I can't stand wood smoke and I've heated 100% with wood for 15 years. Seasoned hardwood only, and a low emission stove that does a secondary burn of the emissions. I can't claim it's perfect- it's only as good as the fire builder, but in general you won't find a huge stink around my house- at least not related to the wood stove! The big hoopla around here now is about the big outdoor woodburning furnaces. Those tend to be very high emission and poorly operated.

CH
 

Pano

Administrator
Paid Member
2004-10-07 6:05 am
Panama
When I lived in San Fran we has gas central heat, gas hot water, gas stove, gas clothes dryer. Big house on Fulton street.

Our electric bill was always higher than the gas. Go figure.

I've heated with wood (farmhouse) and will say "No, Thank You" to that.
 
Is this connected to the wood problem? Of course, this is not an excuse for a poor burning fire. Personally I've always liked the smell of a good coal fire.

Tier system started June 2001.
Base quantity = 290.4 Kwh = .118
101 to 130% = 87.1 Kwh = .135
131-200% = 203.2 Kwh = .290
201 % of base up = .40 cent / Kwh (the top tier dropped from 49.8 Kwh to .40 in March.


Base quantity = 14.88 therms @ 1.054
Over baseline = 1.336


Are these high?
 

Pano

Administrator
Paid Member
2004-10-07 6:05 am
Panama
I thought you were a romantic. I like looking at burning wood and love eating roasted chestnuts too.

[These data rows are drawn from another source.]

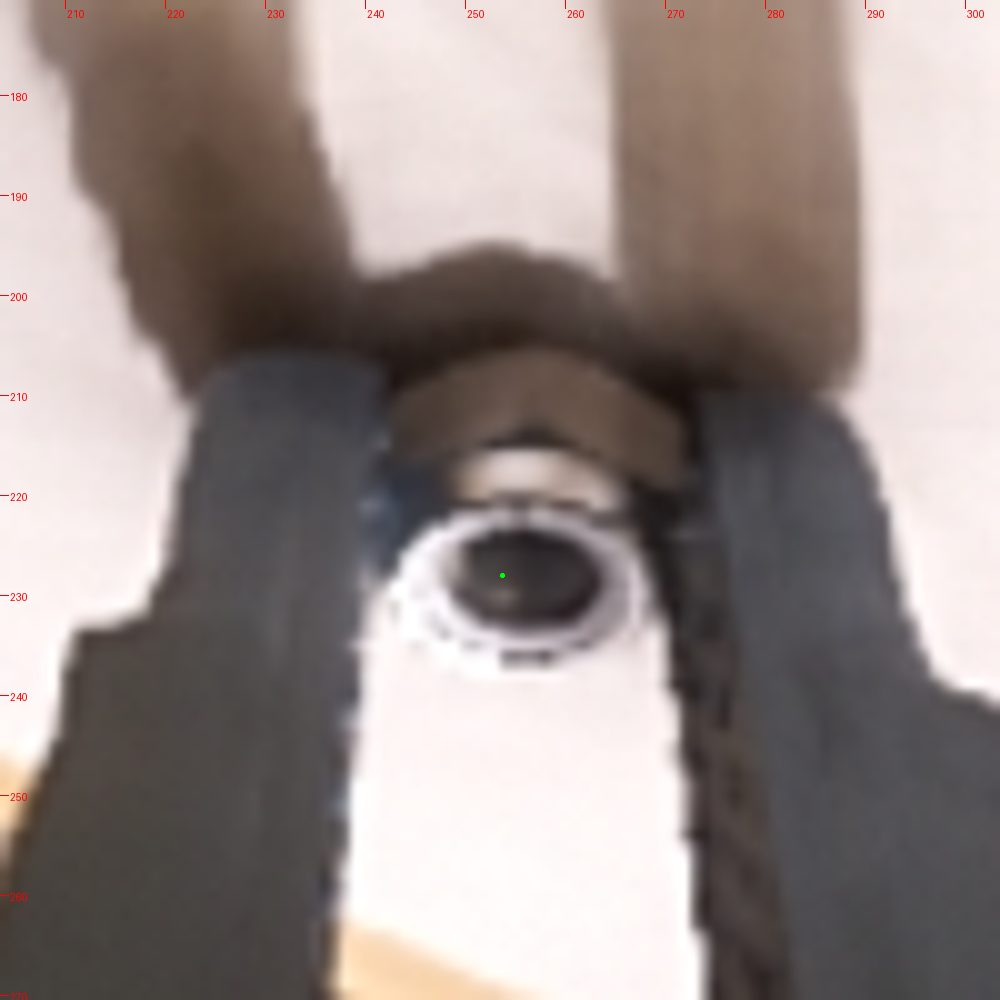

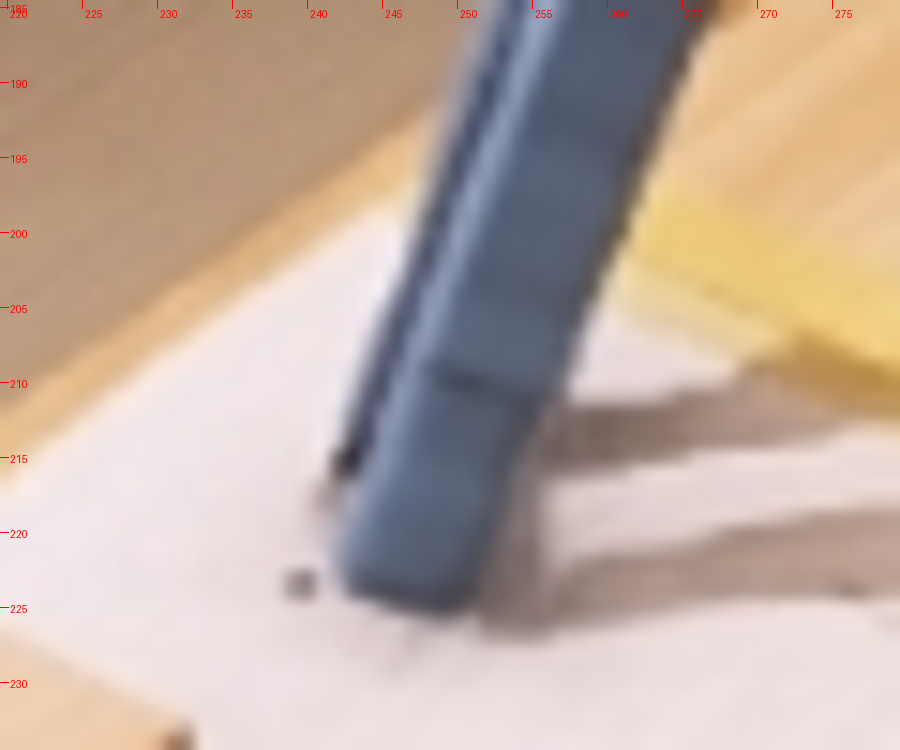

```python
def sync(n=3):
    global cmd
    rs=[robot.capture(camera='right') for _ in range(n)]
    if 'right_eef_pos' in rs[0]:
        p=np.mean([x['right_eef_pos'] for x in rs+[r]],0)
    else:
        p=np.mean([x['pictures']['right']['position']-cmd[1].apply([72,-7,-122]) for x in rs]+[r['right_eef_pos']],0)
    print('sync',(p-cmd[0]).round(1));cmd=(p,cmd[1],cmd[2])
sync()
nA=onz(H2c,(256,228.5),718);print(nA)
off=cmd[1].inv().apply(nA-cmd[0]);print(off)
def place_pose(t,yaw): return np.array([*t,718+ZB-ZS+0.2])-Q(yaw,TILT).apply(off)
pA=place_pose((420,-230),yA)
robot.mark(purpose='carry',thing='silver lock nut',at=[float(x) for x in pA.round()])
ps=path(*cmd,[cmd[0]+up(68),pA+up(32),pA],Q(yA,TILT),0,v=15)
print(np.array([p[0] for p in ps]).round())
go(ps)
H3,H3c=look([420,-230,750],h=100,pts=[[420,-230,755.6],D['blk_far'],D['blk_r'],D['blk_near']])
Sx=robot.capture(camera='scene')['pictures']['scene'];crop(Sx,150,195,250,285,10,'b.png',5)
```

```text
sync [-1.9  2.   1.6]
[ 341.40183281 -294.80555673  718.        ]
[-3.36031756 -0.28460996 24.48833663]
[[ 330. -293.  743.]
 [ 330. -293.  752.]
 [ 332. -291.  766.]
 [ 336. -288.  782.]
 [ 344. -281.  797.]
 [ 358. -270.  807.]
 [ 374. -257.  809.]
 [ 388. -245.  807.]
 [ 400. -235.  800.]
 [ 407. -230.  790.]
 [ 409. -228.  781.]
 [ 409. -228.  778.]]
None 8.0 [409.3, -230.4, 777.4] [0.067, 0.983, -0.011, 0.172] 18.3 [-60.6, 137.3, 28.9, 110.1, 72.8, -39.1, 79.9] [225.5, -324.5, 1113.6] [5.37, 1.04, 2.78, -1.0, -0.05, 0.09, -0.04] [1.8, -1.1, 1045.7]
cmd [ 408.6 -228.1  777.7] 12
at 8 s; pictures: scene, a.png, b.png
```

Yes, I am. And also love a wood fire. But cutting all that firewood is a lot of work. And the smell is all over everything. Not bad when you live and work on a farm, - the cows and sheep don't seem to mind - but not great when you live in the city - the coworkers do mind. ;)

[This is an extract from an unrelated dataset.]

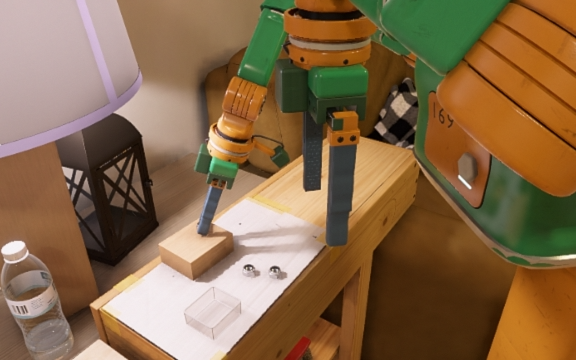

Are there any of you here old enough to remember London before the Clean Air Act of 1956? I wasn't there, but have been told by those who remember that the fog was awful. The real pea soup variety. One fellow I knew said that as a boy he had often lost his way crossing the road!


After the Clean Air Act, the famous "fog" lifted.
 
Is this connected to the wood problem?
Tier system started June 2001.
Base quantity = 290.4 Kwh = .118
101 to 130% = 87.1 Kwh = .135
131-200% = 203.2 Kwh = .290
201 % of base up = .40 cent / Kwh (the top tier dropped from 49.8 Kwh to .40 in March.


Base quantity = 14.88 therms @ 1.054
Over baseline = 1.336

Are these high?

Wait and see what happens when you plug in your electric vehicle for a recharge - or telecommute while at home (running the computer, lights, etc. on your dime).

I was the company air resources officer in Sacramento when I lived there - not an easy task.

People in the Central Valley of California were required to purchase "pellet" wood burning stoves several years ago - around 2000 or so and that should have happened in the Bay Area as well. All new wood burning stoves and new construction houses must use them if they have a wood burning fireplace. The regulation was grandfathered tho - if ya had an old fire place you could still use it - but come time for a replacement and a pellet stove was in your future.